- Born: Dayna Gayle Cussler United States
- Occupations: Film producer, screenwriter, costume designer, actress
- Parent: Clive Cussler
- Relatives: Teri Cussler (sister) Dirk Cussler (brother)

= Dayna Cussler =

American actress

Dayna Gayle Cussler is an American film producer, screenwriter, costume designer, and film actress. She is also the daughter of novelist Clive Cussler.

Cussler has worked on several films starting in 1987, including science fiction productions. Her first films were The Alamo: Thirteen Days to Glory and Barfly, both in 1987. Through the 1990s she worked on numerous film projects, including Philadelphia Experiment II and Hellraiser: Bloodline. In 2000, she produced her first film, 2 on U, which she wrote, produced, and starred in opposite Micky Levy, Tomas Arana, and Tom Novak.

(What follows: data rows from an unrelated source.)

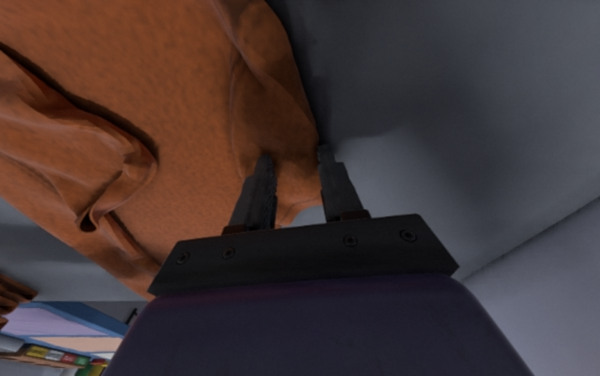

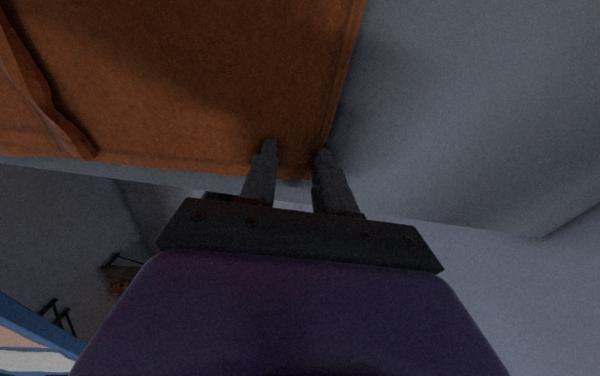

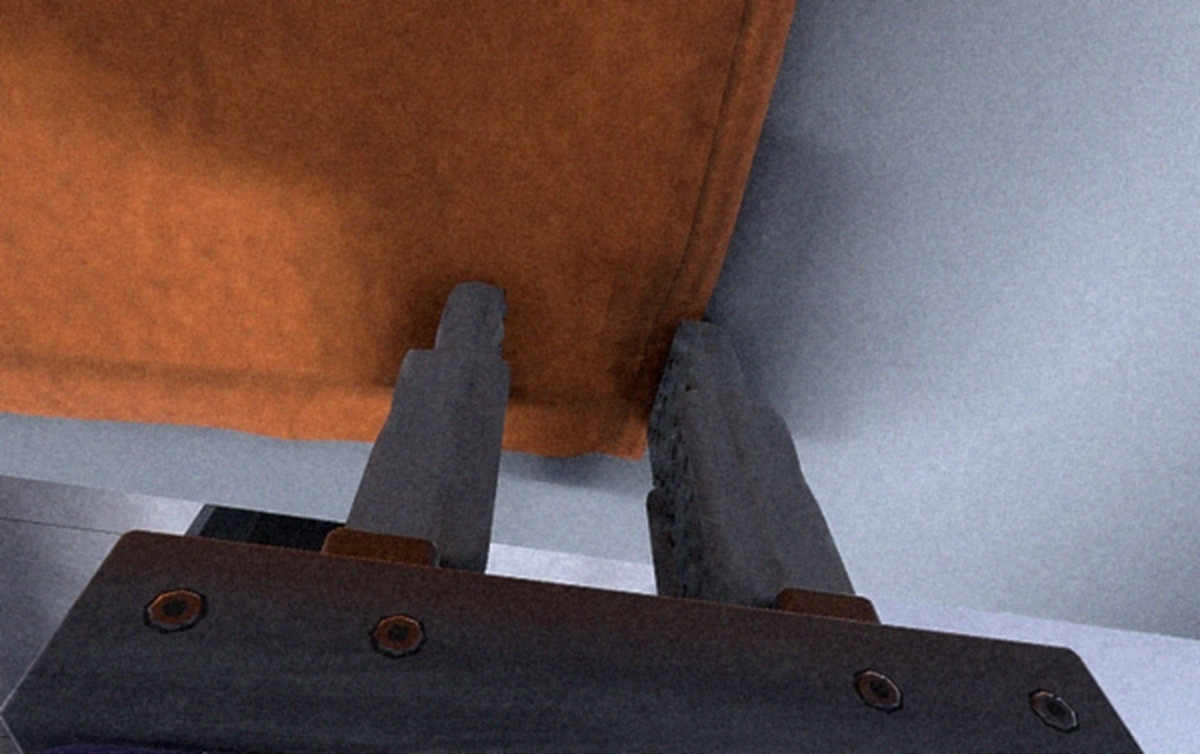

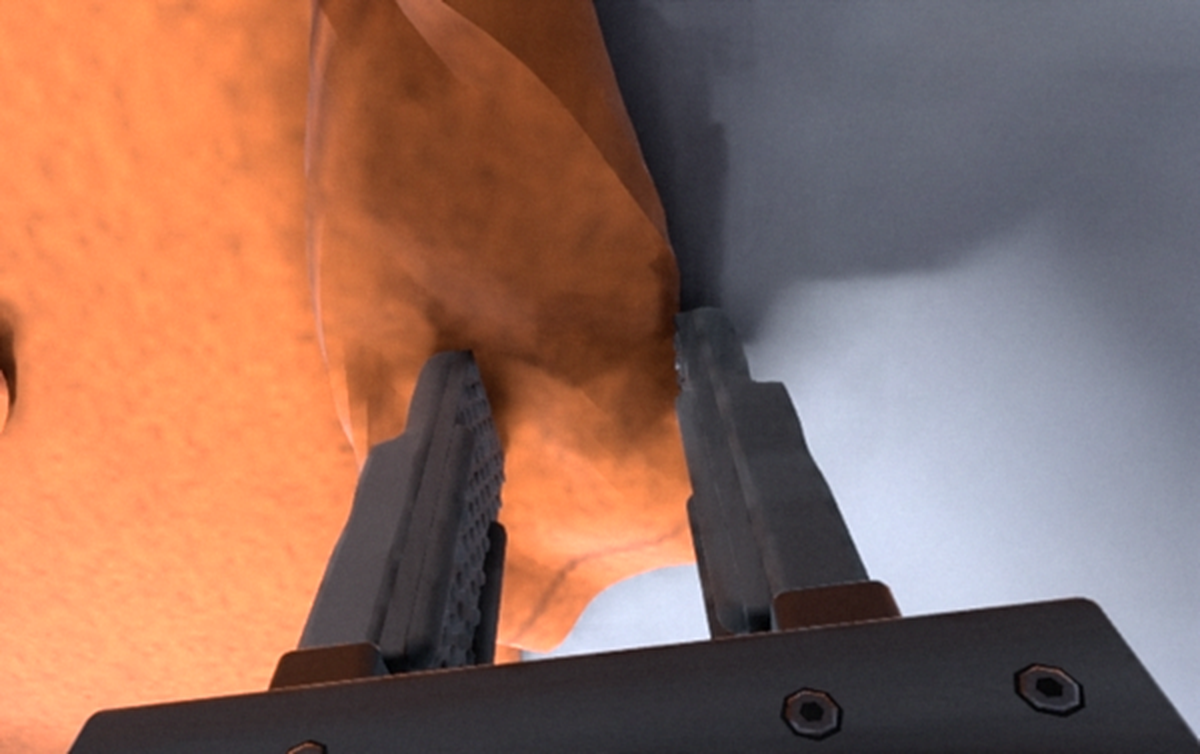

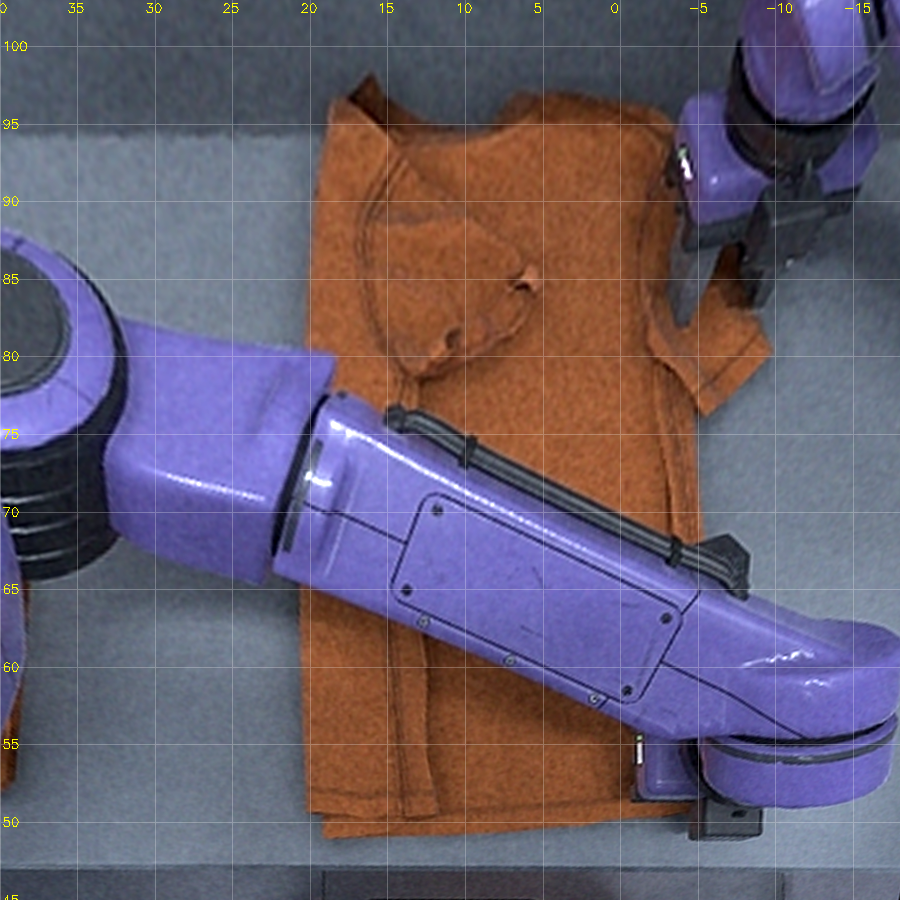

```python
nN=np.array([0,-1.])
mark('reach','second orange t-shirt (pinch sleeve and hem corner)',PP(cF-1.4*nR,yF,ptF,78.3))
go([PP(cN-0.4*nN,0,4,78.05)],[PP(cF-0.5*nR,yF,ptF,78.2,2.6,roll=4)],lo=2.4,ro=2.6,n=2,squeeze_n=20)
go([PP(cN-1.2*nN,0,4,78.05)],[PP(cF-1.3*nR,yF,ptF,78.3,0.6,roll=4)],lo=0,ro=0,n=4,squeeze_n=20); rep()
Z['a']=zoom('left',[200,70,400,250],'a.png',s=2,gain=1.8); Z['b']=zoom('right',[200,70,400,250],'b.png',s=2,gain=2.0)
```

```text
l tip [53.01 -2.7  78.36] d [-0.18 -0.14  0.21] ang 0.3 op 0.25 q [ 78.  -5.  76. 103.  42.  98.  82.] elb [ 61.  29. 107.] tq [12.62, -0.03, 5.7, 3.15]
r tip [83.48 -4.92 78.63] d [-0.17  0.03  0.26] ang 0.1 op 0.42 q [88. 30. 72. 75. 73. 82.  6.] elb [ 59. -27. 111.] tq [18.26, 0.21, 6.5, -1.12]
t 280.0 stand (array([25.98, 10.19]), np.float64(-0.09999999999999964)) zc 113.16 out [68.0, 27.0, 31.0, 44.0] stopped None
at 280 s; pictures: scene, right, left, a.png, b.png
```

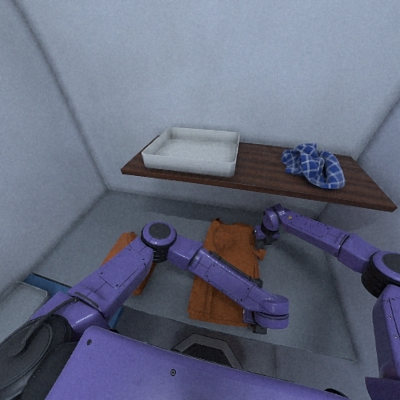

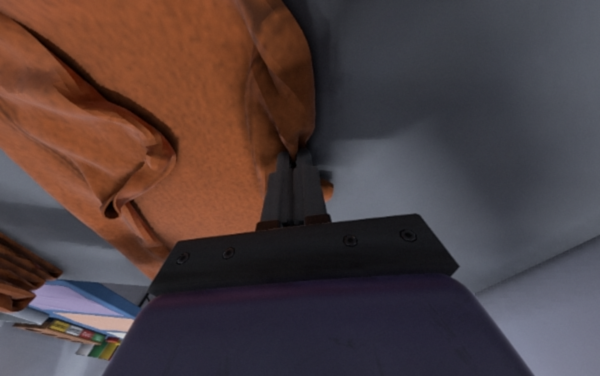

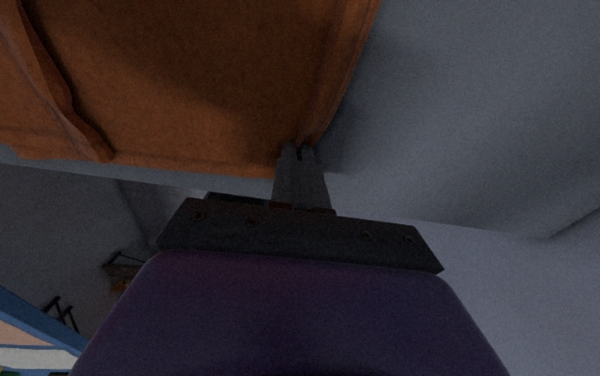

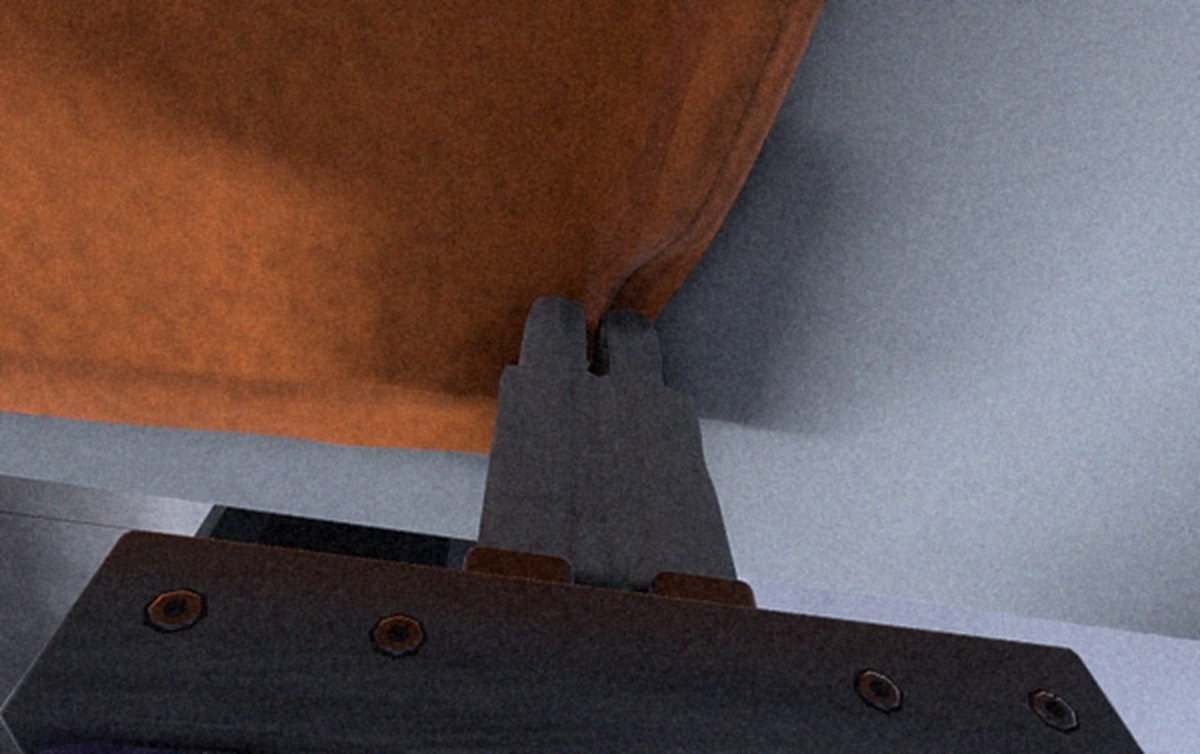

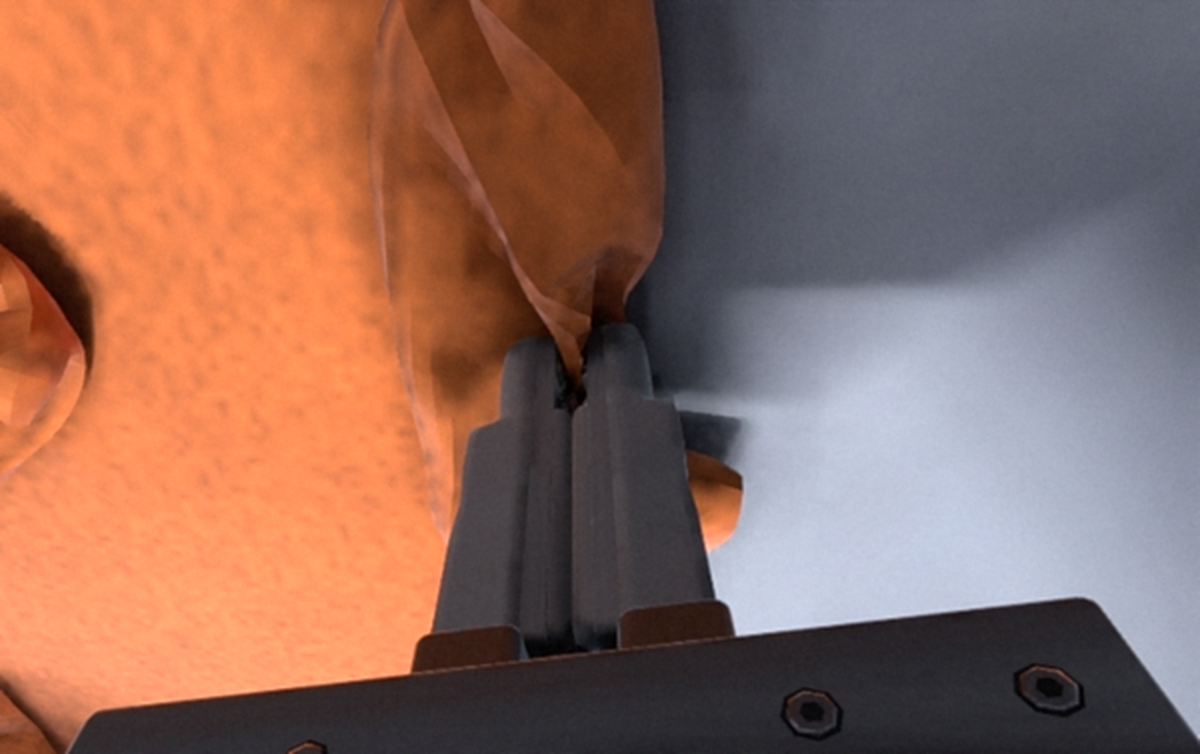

Cussler also played the role of Kitty Mannock in the 2005 film Sahara, an adaptation of her father's novel Sahara, which starred Matthew McConaughey, Penélope Cruz and Steve Zahn. Yet in the final cut of the film her scenes were deleted.

Cussler is a founding member of the Los Angeles theatre ensemble group, GueirrLA Theatre. She appeared in many local productions as an actress.

Cussler was a member of the band The Darklings and currently plays drums with Stations of the Sun. She continues to write, produce, act and make music.